The available data in the literature on fragmentation of Mott rings has been compiled for a range of very different alloys, ranging from a strong and high density U 6 wt% Nb alloy to a weak, low density aluminium alloy (1100–O). The data have been used to confirm an initial suggestion by Grady [1] based on a much more limited dataset; namely that the number of fragments for these disparate alloys collapses onto a single curve of best fit when plotted as a function of the kinetic energy of the ring. The following conclusions may be drawn from this work.

  1. 1.

    Although the experimental data have a high degree of scatter, a simple fit of fragment number to kinetic energy provides a remarkably good representation.

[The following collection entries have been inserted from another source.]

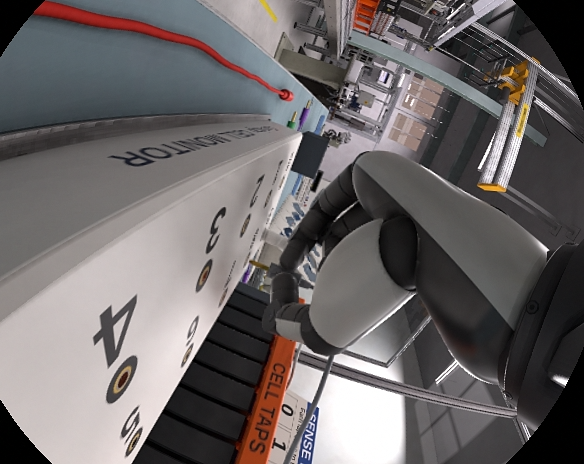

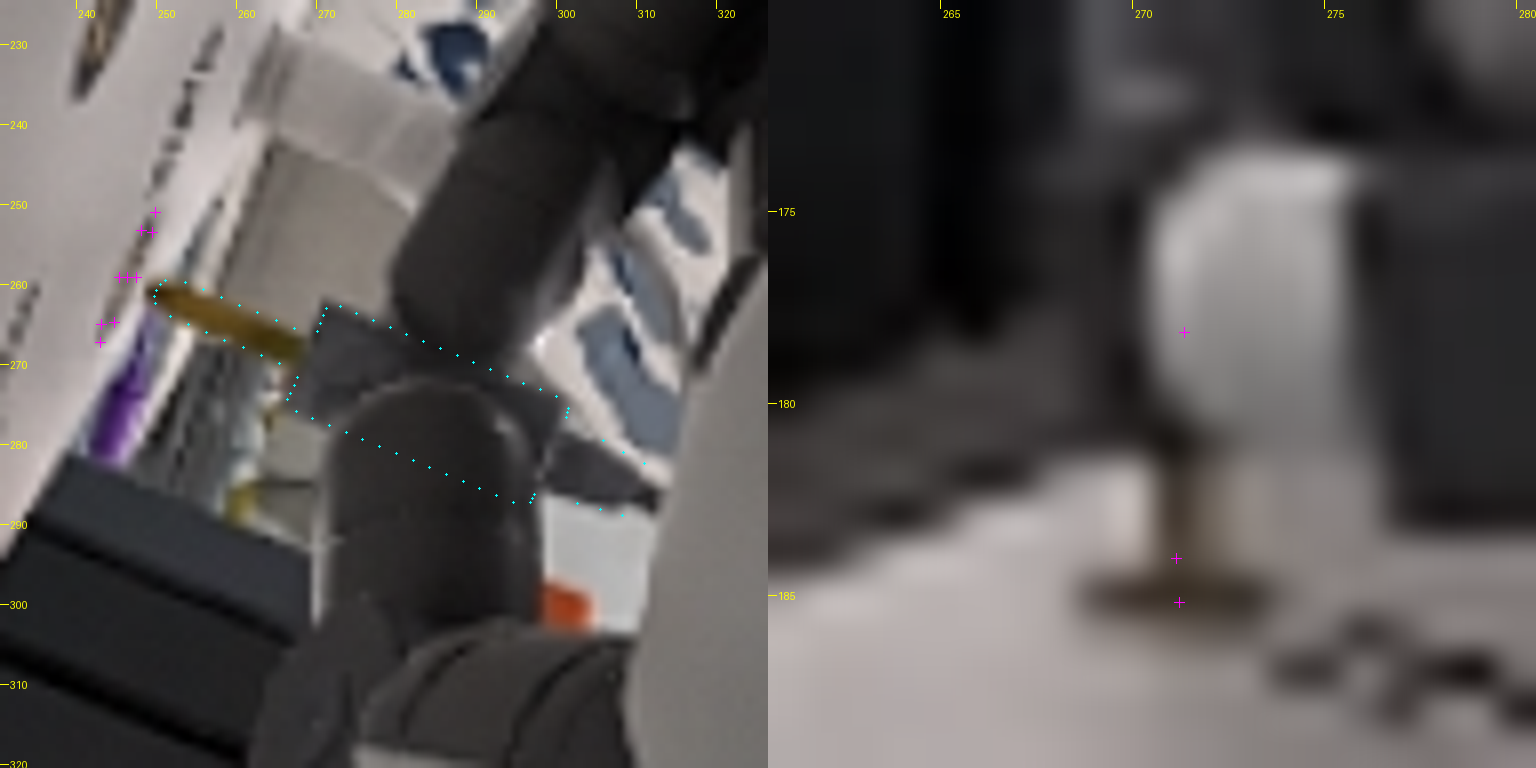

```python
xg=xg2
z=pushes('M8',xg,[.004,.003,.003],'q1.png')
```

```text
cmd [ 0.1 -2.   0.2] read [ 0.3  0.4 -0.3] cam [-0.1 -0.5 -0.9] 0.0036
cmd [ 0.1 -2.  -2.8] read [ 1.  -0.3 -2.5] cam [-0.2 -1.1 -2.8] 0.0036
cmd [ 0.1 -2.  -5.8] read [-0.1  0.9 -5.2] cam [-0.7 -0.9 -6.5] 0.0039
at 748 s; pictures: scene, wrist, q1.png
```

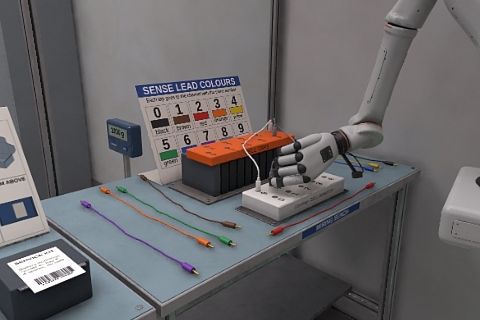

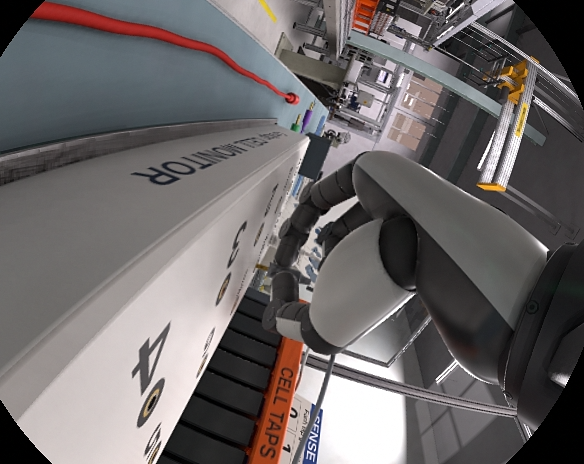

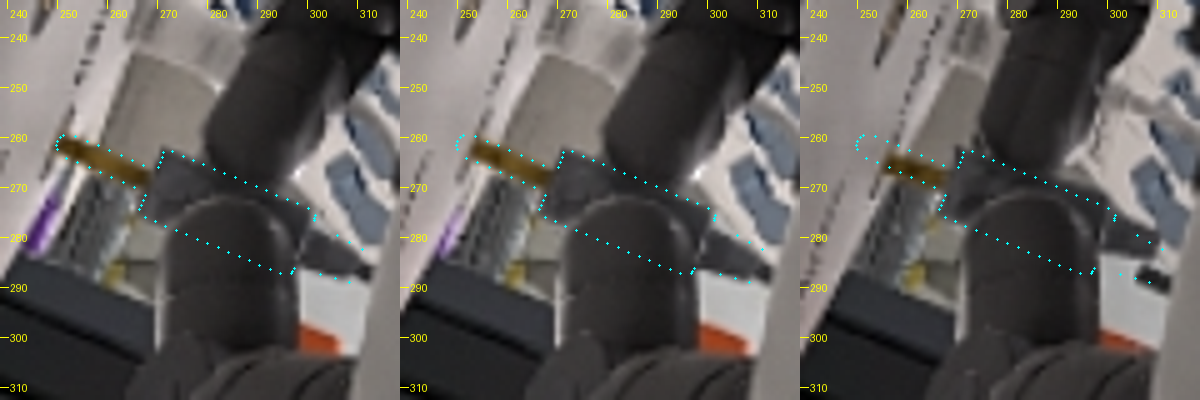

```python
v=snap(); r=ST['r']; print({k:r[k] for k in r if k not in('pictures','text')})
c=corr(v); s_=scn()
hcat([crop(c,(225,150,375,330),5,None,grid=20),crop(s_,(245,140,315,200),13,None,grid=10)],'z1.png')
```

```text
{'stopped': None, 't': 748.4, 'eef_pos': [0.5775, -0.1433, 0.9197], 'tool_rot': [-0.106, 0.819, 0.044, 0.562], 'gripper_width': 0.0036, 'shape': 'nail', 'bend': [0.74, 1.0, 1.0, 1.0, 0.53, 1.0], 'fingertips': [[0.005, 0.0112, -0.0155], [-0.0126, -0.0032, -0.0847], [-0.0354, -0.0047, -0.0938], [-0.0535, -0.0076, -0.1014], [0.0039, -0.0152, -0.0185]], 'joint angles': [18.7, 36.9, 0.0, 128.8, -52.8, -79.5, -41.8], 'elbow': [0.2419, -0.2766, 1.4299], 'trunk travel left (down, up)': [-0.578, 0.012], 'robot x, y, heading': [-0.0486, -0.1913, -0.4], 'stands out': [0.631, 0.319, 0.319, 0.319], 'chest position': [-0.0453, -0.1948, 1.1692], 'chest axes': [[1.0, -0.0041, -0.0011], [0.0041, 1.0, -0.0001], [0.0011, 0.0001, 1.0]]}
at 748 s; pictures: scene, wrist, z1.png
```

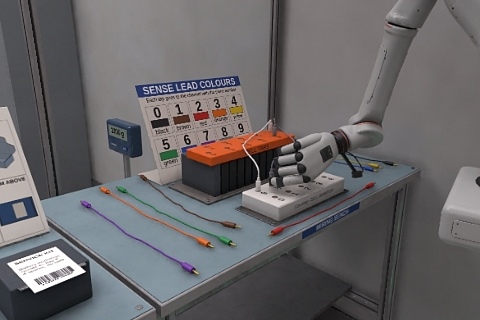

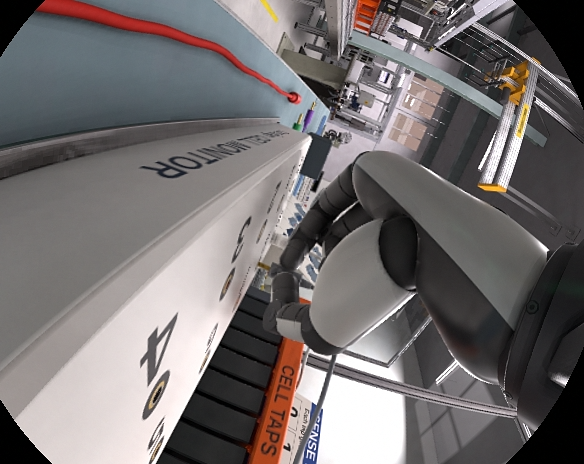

The best fit relation scales with the square root of the kinetic energy.

  2. 2.

    The simple kinetic energy analysis provides a comparable fit to the fragmentation data than a classical physical analysis based on either the statistical or energetic fragmentation theory, at least for the case where accurate material data are not available for the physical models.

  3. 3.

    One datapoint does not fit any of the models, and this corresponds to the U 6 wt% Nb alloy heat treated to a more brittle condition. This implies the current analysis is only valid in the case of ductile metals, where there is significant plasticity associated with failure.